After leaving Twitter in February, I have been consulting with a range of civil society organizations, including the Carnegie Endowment for International Peace's Partnership for Countering Influence Operations on government efforts to combat disinformation in Ukraine, National Democratic Institute on online gender-based violence and women’s political participation, the Committee to Protect Journalists on a journalist safety tool, the National Endowment for Democracy on how recent changes at social media and messaging app companies will impact on democracy and the many elections coming over the next 16 months, the Aspen Institute on the politics of social media, and Partnership on AI on AI governance issues. I also work as the Executive Director of Cambridge Local First, a community nonprofit that explores issues of monopolistic competition and antitrust across digital spaces.

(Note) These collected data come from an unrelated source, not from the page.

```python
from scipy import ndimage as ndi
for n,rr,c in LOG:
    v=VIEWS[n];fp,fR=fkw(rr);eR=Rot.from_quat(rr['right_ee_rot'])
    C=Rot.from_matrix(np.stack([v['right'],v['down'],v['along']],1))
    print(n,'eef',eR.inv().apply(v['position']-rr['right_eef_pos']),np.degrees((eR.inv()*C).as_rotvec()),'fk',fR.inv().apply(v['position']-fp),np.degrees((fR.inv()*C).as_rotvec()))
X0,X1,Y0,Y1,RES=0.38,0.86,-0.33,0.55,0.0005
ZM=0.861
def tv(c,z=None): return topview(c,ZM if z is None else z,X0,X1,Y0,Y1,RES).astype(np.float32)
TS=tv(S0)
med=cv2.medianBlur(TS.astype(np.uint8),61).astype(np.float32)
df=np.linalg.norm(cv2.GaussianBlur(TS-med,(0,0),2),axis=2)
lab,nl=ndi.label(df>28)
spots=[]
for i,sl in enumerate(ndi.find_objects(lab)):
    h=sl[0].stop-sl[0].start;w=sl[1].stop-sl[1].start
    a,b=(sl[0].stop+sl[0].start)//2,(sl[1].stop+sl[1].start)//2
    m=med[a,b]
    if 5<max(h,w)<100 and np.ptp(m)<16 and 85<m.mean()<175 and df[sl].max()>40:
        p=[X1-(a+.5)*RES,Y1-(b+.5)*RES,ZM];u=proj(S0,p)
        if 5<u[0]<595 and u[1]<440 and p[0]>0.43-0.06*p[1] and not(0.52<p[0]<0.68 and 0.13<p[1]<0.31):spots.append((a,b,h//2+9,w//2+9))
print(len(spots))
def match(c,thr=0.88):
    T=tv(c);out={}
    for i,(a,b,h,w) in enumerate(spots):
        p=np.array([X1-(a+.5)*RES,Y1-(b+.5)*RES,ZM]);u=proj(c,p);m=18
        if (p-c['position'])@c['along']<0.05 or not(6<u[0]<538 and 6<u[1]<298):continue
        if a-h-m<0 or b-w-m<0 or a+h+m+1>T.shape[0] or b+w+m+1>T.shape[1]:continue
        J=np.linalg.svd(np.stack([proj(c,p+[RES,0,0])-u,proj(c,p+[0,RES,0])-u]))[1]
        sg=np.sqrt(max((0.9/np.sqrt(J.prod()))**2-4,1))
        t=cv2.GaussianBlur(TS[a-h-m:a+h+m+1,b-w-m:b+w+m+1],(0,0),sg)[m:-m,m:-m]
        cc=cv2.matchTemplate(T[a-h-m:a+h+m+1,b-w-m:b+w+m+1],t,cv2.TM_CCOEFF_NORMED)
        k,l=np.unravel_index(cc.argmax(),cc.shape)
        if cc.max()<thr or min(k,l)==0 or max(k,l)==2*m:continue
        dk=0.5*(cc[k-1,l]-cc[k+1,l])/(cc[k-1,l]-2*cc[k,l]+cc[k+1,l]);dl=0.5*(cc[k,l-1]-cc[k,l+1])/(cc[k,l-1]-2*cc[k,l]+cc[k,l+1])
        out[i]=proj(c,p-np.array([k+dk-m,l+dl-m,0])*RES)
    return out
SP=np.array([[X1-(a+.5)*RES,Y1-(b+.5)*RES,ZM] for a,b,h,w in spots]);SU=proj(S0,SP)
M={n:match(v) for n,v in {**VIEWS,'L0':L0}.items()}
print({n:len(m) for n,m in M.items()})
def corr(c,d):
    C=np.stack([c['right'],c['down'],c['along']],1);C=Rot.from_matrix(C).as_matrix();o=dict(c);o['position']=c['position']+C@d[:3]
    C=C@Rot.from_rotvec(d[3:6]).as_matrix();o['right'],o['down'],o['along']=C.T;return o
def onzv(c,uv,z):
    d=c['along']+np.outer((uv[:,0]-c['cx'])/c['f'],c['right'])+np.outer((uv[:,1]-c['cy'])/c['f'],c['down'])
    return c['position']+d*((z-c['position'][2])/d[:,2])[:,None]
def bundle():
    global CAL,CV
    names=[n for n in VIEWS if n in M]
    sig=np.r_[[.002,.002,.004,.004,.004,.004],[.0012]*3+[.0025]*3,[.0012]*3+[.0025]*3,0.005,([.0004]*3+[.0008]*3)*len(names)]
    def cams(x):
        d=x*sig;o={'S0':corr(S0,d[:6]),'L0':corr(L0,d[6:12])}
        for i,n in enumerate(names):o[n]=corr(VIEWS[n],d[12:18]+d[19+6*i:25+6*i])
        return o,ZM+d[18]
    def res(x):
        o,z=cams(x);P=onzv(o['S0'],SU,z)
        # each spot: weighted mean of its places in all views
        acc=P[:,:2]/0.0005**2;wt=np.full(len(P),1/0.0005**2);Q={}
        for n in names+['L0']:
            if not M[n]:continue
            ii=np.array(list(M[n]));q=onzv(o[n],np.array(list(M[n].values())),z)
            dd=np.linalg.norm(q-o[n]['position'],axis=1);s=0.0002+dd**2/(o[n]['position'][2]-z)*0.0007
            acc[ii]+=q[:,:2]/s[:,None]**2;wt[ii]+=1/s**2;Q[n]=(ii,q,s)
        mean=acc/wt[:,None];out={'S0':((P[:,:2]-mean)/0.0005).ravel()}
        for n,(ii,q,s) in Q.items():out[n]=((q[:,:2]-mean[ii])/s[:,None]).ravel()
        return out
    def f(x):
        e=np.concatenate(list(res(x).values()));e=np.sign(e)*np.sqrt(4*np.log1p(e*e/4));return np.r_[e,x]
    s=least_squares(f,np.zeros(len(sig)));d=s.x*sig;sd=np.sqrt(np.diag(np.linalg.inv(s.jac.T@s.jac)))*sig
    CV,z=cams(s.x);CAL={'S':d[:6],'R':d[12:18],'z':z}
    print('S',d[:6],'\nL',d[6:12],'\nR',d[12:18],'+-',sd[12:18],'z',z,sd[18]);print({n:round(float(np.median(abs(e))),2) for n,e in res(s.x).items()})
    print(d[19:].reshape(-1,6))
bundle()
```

I’ve observed that degradation of trust in media and public institutions, an increase in disinformation, and the proliferation of hateful behaviors and violence, has challenged and changed this work over time. Most recently and acutely, Elon Musk’s decision to acquire Twitter has advanced a huge debate around online speech governance, content moderation at technology companies. Through my work in trust and safety, I’ve witnessed firsthand that online harms hurt people, and they facilitate offline harms. As examples of the thousands we encountered, when someone posted content depicting people drinking during Ramadan in Turkey, these people lost their jobs the next day. People are imprisoned and tortured based on content that gets posted. People get harassed and threatened. A documented rise in violent online rhetoric against Palestinians in the West Bank has been linked to offline harms, and a series of cascading real-world effects. And, the proliferation of generative artificial intelligence in the form of chatbots in the last year has vastly expanded the potential for online and offline harms.

I hold a BA in Philosophy and Government from Harvard College, and a Master of Public Policy from the Harvard Kennedy School. I have studied Modern Greek, Spanish, Modern Standard Arabic, French, Moroccan Darija, and Modern Turkish and look forward to communicating with Cambridge residents in these languages. I am the proud partner of Wael, sister of Georgia and Dena, and sister-in-law of Ayoub, Camilla, Wiam, Claire, Teresa, and Catherine.